Как бы то ни было, в письмах Достоевского сороковых годов мы не встретим ни одного женского имени, которое было бы названо под определенным ударением. (За исключением разве Авдотьи Панаевой, краткая и отчасти литературно окрашенная (жена поэта, вскоре – подруга другого поэта), влюблённость в которую, кажется, никак не сказалась в его судьбе.) Это – разительный контраст с пушкинским или лермонтовским жизнеощущением. Мерной поступью минует он пору, казалось бы, самой природой назначенную для романтических безумств и признаний. Во всяком случае, мы ничего не знаем о таковых[541].
О какой-либо интимной жизни на каторге говорить не приходится, хотя, как ни странно, она полностью не исключалась. Осведомлённый наблюдатель, упомянув о калачницах – молодых бабах, продававших калачи арестантам у ворот острога, добавляет, что тут же завязывались романы, «развязка коих происходила во время работ в укромных местечках», и что подобное удовольствие ценилось недорого – «два-три гроша бабе»[542]. Если вспомнить описание «двугрошовых» в «Записках из Мёртвого дома», то можно сказать, что версия Любови Фёдоровны относительно «святости» её отца приложима именно к этой поре. Он провёл в омской крепости четыре года: пенитенциарная система не знала ещё практики личных свиданий. Да если бы даже они и были, кто бы к нему поехал? Да ещё – в этакую даль?
Итак, его обуревают предчувствия. Но до их исполнения ещё есть время.
Получив разрешение жить вне казармы (но близ неё, под ответственность ротного командира), он за пять рублей в месяц – плата за помещение, стирку и стол – нанимает комнату в довольно убогой, стоящей на отшибе избе, единственным украшением которой можно почесть двух хозяйских дочерей, 20 и 16 лет. Старшая, по сдержанному свидетельству Врангеля, «ухаживала за Фёдором Михайловичем и, кажется, с любовью, шила ему и мыла бельё, готовила пищу и была неотлучно при нём». Летом вместе с сестрой она совершенно по-домашнему показывалась перед обоими друзьями “en grand neglige, то есть в одной рубашке, подпоясанная только красным кушаком, на голую ногу и с платочком на шее». Мемуарист не скрывает, что мать сестер, вдова-солдатка, «открыто эксплоатировала молодость и красоту дочерей». Когда Достоевский упрекнул её в этом, особенно напирая на печальную участь очень красивой младшей, старуха ответствовала в том смысле, что дочь «всё равно сошлась бы со временем с батальонным писарем или унтером за два пряника аль фунт орехов, а с вами, господами, и фортель, и честь!..»[543] Нравы в Сибири были просты.

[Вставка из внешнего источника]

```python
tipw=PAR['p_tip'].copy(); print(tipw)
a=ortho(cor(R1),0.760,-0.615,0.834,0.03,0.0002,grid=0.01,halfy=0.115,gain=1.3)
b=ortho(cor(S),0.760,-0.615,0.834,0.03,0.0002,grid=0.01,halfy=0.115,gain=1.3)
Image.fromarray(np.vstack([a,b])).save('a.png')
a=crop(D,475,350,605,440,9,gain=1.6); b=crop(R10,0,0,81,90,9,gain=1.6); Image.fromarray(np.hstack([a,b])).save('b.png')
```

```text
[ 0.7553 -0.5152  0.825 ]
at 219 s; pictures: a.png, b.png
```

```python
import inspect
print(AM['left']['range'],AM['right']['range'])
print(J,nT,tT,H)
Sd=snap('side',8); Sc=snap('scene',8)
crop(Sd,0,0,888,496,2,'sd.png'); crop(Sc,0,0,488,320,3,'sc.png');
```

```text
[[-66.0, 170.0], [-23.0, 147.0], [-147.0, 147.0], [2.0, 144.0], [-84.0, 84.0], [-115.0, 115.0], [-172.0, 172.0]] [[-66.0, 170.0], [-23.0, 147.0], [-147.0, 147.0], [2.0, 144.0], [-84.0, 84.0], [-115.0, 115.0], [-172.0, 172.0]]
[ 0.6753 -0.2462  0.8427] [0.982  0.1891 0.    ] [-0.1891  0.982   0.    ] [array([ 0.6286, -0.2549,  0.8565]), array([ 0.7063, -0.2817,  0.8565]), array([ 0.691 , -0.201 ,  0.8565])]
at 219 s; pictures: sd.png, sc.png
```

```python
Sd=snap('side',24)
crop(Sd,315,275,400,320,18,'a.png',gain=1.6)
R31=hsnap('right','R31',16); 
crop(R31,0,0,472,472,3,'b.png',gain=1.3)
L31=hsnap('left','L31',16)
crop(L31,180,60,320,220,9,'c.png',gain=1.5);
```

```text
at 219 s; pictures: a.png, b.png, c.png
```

Дождь на стёклах искажает лицаДвух сестер, сидящих у окна;Переформировка длится, длится,Никогда не кончится она, —это, разумеется, о другом, но тема – непреходяща.
Врангель не называет имён. Зато мы знаем, как звали двух других женщин, которые пользовались расположением Достоевского.
Первая – это 16–17‑летняя Марина Ордынская: обладающая эффектной наружностью блондинка, дочь ссыльного поляка, который, овдовев, женился на собственной кухарке. Дочь, как Золушка, пребывала в небрежении и затрапезе. Достоевский – кстати, по просьбе М. Д. Исаевой, в чьём доме он знакомится с Мариной, – усердно занимается умственным развитием полячки-сибирячки[544]. Повзрослев и похорошев, но не вооружась при этом скромностью, она «очень оживляла» Казаков сад – дачу, нанимаемую Врангелем, где летом обитал также и Достоевский и где, между прочим, присутствовали упомянутые выше дочери его квартирной хозяйки, помогавшие друзьям наладить холостяцкий быт[545]. Марина «бегала, усиленно кокетничала и задорно заигрывала со своим учителем». Трудно сказать, остался ли наставник холоден к стараниям ученицы. (Местный краевед Б. Г. Герасимов простодушно сообщает, что Достоевский, подружившись с отцом Марины, «иногда оставался у него для своих занятий и даже на ночь»[546].) Неприязнь его к полякам не распространялась на их дочерей. Врангель, по его собственному признанию, безуспешно пытался с помощью Марины отвлечь своего друга от предмета его «роковой страсти» – Исаевой, отъехавшей в Кузнецк. Интересно, что протеже Марьи Дмитриевны позднее «не раз служила причиной ревности и раздора» между супругами.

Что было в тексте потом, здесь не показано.